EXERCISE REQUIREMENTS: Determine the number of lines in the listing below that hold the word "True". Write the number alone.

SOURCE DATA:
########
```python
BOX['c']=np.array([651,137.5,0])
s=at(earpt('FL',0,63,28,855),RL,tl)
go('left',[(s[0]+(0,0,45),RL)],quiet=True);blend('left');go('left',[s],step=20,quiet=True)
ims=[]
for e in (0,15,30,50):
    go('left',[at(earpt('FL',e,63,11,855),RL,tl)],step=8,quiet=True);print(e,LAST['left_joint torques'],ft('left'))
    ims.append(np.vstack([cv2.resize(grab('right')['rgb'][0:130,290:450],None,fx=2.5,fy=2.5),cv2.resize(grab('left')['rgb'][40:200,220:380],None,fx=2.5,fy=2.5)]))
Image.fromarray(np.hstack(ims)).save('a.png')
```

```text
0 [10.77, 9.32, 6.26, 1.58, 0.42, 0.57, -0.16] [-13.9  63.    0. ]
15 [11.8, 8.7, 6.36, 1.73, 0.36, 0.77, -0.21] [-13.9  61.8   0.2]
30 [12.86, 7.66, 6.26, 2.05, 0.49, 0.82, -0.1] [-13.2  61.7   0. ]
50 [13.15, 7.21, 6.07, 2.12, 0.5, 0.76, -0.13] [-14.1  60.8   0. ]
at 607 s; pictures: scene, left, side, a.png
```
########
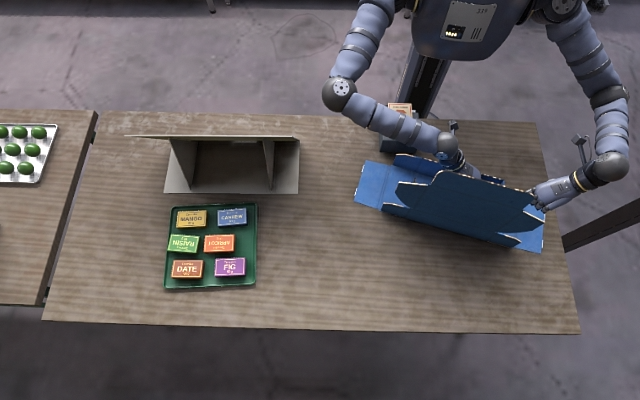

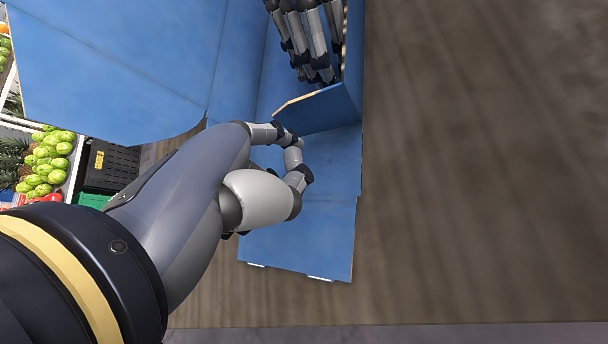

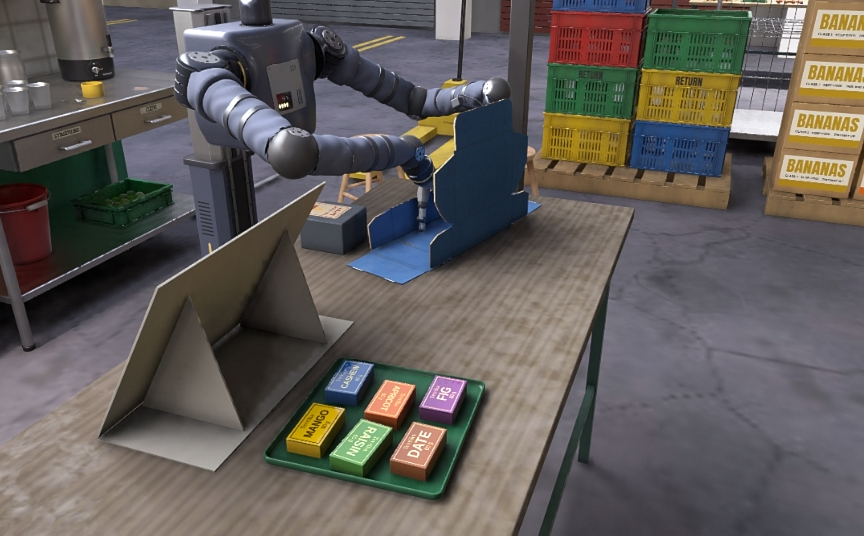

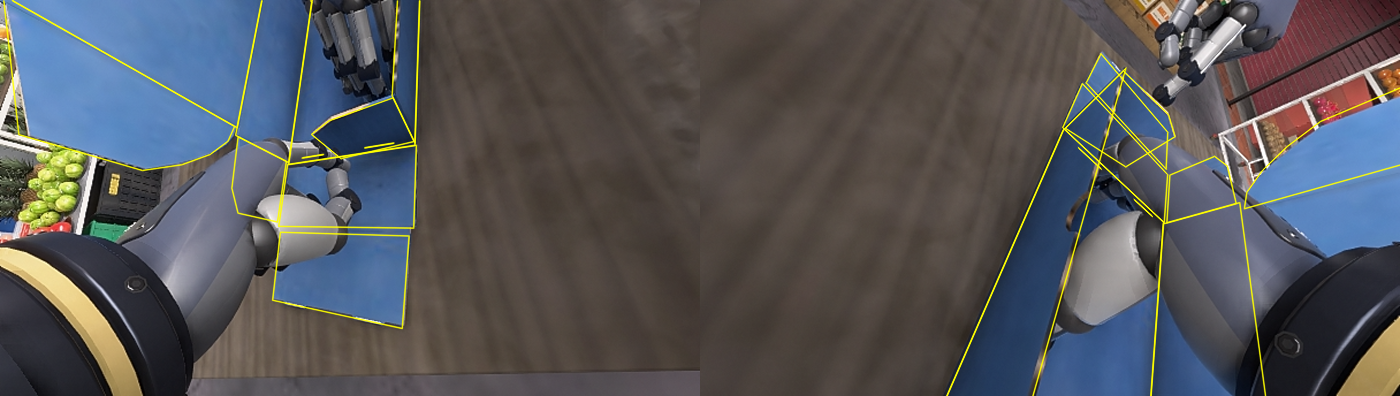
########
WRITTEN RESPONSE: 2